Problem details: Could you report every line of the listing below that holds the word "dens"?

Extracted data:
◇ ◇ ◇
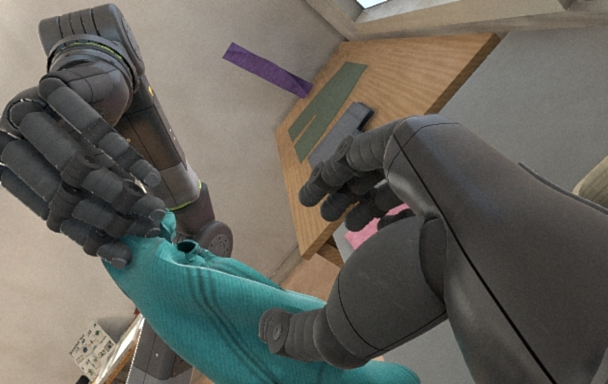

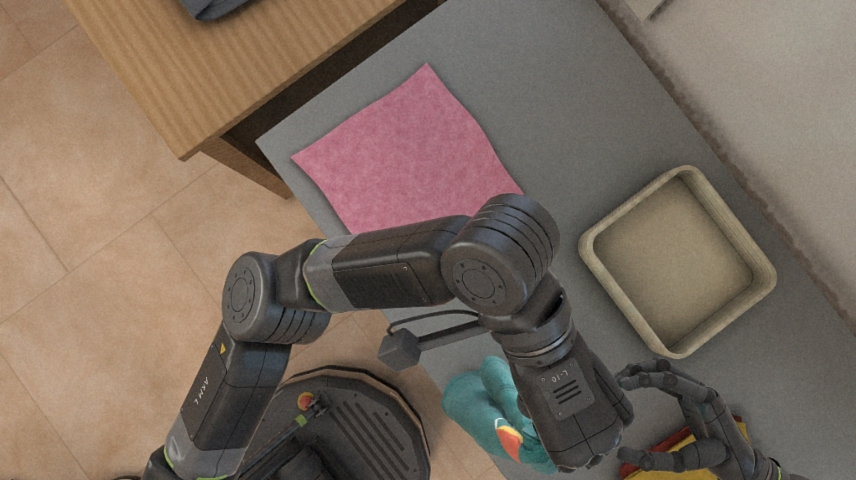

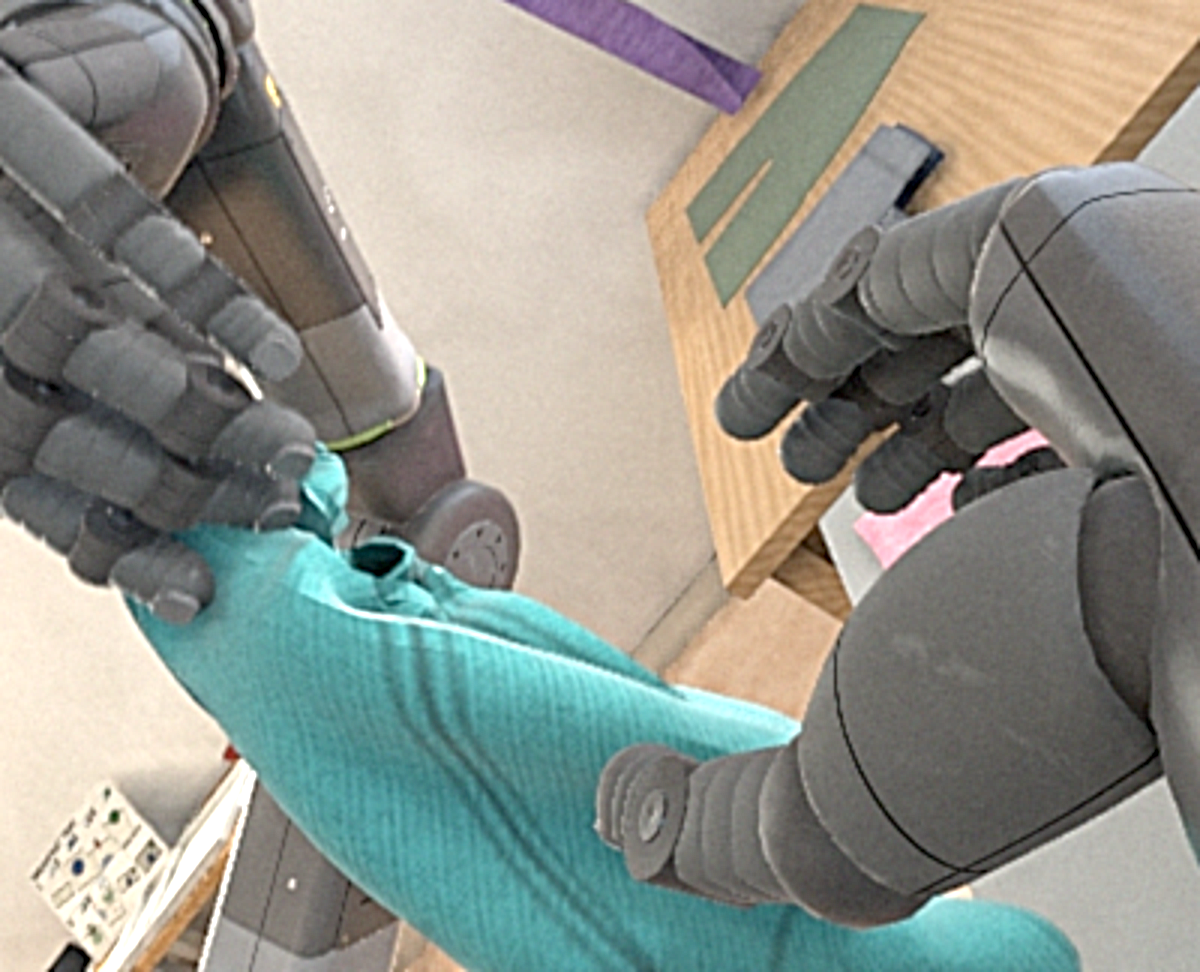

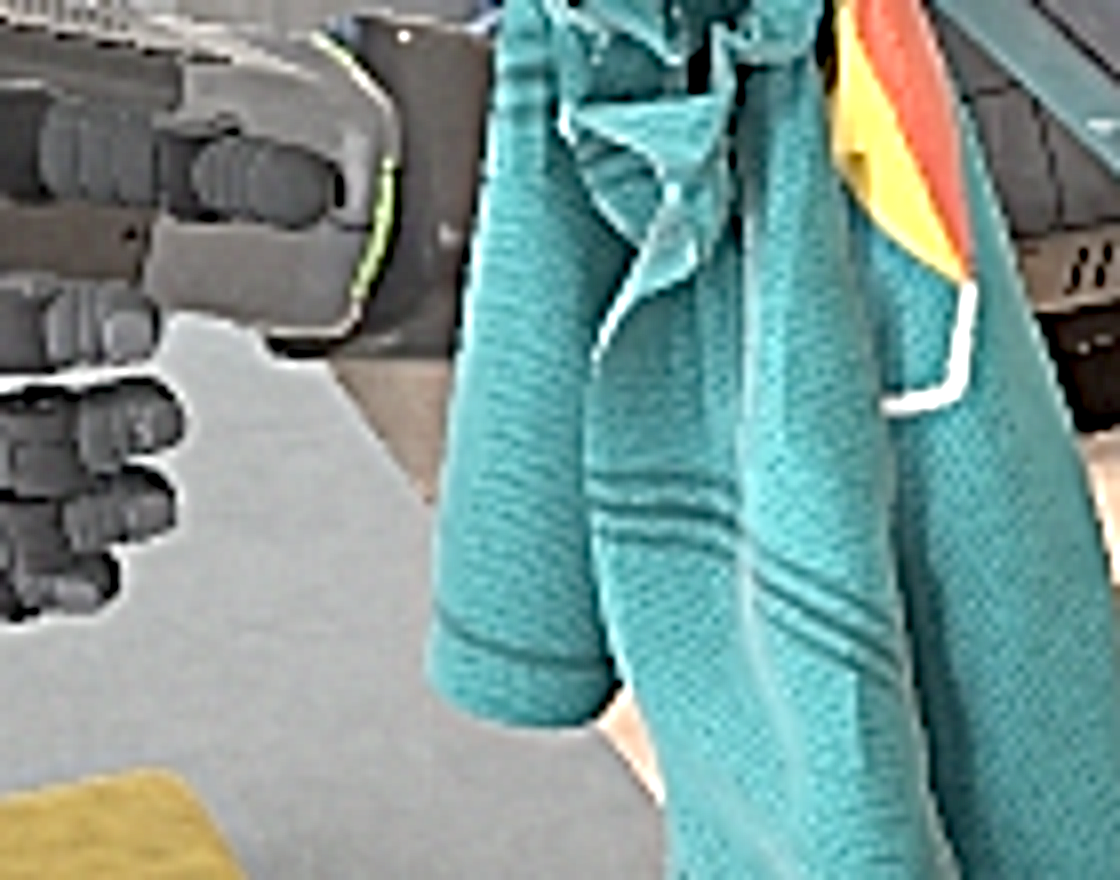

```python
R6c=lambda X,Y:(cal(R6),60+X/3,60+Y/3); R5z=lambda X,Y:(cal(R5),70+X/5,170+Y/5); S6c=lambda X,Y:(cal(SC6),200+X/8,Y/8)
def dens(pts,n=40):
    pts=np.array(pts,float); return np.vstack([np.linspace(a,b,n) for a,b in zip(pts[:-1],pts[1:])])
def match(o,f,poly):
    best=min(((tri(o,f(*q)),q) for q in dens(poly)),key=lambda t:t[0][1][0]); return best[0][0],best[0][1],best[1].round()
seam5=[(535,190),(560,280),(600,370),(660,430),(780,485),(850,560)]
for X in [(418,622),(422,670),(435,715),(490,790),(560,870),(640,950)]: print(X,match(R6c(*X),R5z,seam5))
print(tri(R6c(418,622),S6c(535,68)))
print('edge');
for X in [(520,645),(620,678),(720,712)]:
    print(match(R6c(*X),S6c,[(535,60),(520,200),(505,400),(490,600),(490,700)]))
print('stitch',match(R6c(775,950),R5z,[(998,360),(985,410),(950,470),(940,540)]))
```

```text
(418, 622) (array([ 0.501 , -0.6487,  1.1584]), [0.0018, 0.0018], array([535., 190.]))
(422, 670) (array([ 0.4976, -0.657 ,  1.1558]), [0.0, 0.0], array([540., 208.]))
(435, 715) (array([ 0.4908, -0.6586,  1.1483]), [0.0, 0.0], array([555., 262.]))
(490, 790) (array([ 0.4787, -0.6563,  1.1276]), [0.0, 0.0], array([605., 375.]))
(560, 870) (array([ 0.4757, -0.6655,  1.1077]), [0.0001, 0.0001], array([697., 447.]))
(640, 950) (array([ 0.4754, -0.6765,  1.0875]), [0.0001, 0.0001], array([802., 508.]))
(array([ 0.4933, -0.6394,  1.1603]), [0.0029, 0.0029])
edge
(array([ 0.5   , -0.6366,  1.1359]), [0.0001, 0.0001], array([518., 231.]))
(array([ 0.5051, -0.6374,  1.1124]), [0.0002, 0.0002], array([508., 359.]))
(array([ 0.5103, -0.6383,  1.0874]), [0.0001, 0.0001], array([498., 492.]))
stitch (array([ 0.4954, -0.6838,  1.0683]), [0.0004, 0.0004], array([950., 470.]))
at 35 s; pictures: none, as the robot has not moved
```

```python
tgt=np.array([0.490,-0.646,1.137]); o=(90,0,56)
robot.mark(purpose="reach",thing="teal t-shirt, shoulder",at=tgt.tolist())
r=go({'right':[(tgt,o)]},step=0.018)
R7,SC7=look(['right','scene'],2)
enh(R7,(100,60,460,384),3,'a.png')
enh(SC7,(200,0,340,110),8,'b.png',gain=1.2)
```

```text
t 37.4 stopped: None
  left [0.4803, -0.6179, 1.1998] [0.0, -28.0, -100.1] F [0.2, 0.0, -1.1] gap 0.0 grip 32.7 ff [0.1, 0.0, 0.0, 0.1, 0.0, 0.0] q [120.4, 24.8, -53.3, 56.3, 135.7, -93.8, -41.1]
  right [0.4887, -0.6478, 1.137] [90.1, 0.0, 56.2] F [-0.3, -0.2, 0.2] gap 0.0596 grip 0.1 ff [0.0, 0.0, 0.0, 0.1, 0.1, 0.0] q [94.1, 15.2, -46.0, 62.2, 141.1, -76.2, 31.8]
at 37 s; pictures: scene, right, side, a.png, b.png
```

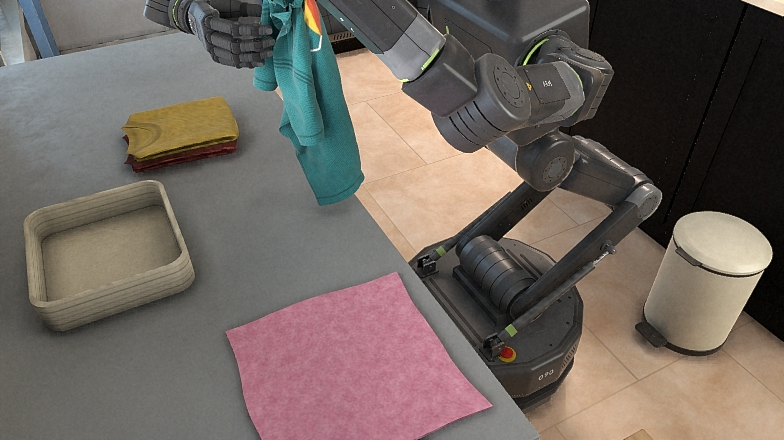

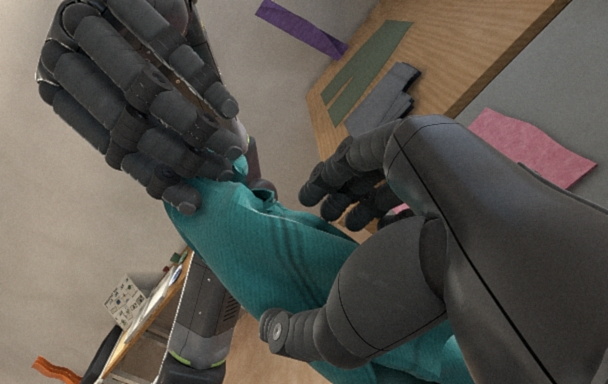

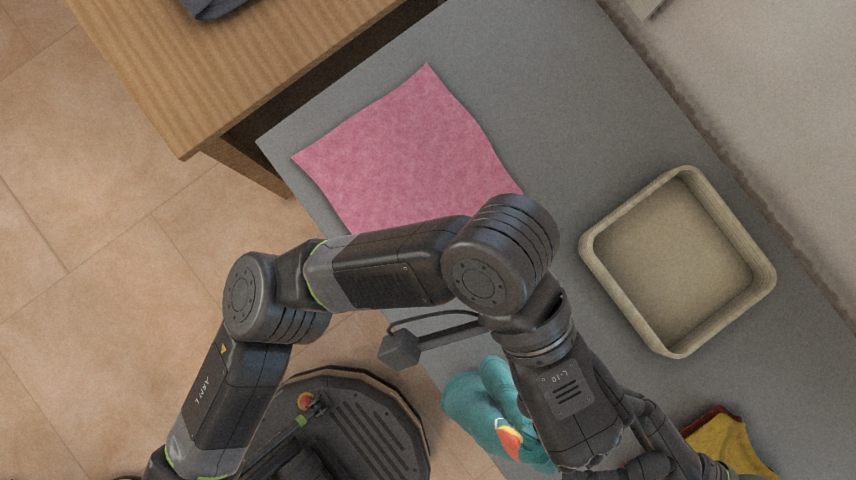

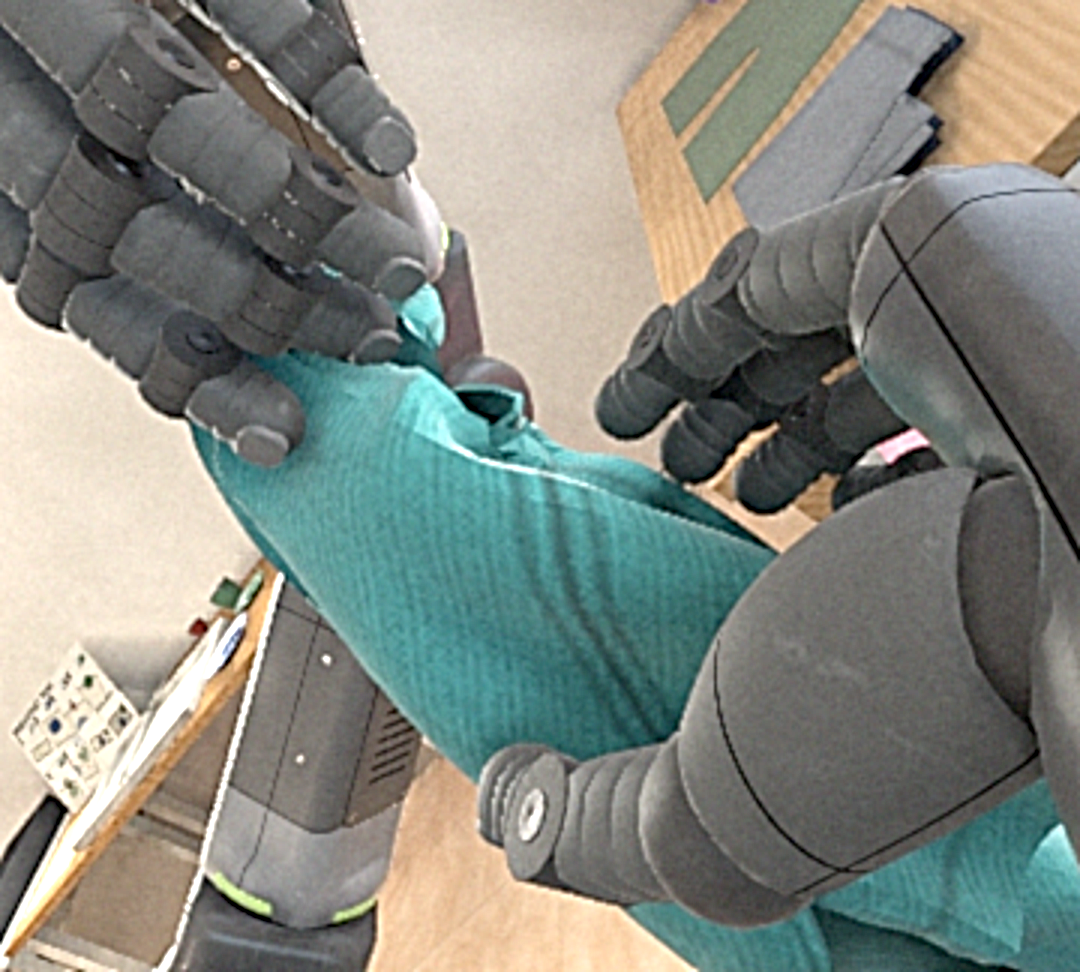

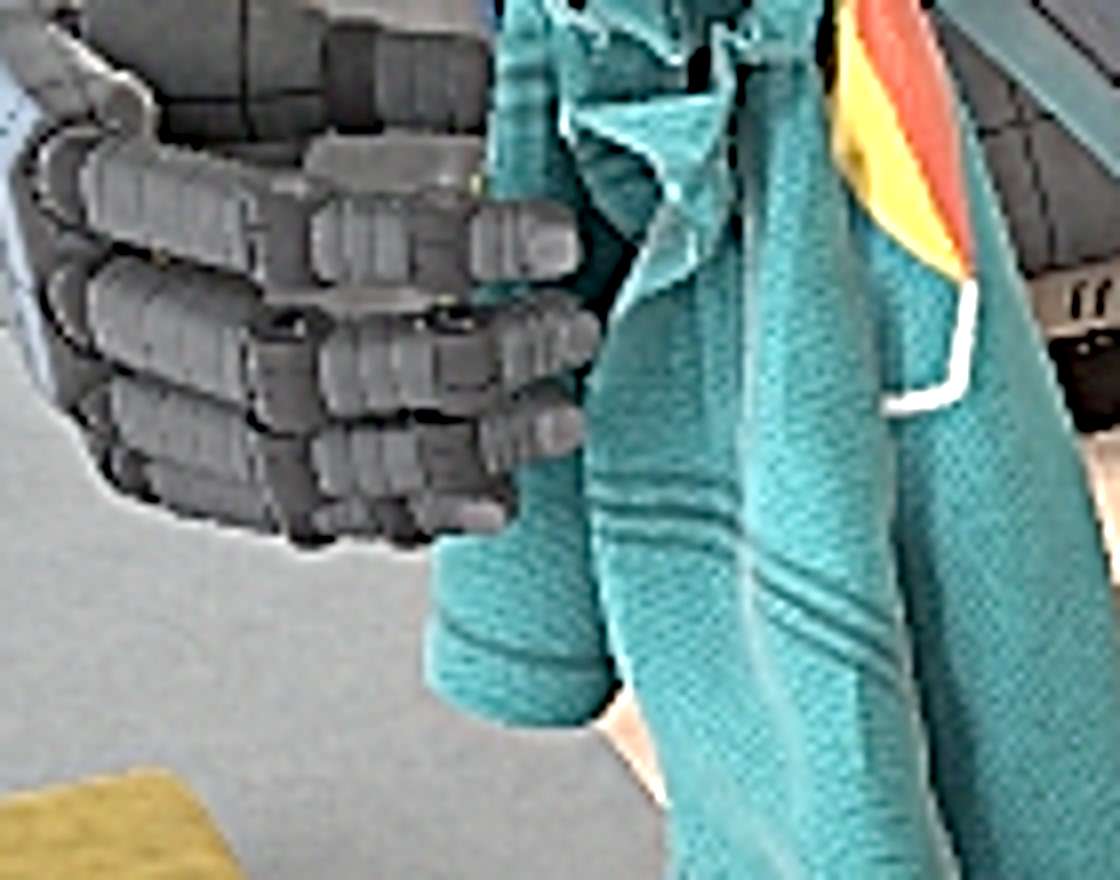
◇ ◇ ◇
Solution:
def dens(pts,n=40):
    best=min(((tri(o,f(*q)),q) for q in dens(poly)),key=lambda t:t[0][1][0]); return best[0][0],best[0][1],best[1].round()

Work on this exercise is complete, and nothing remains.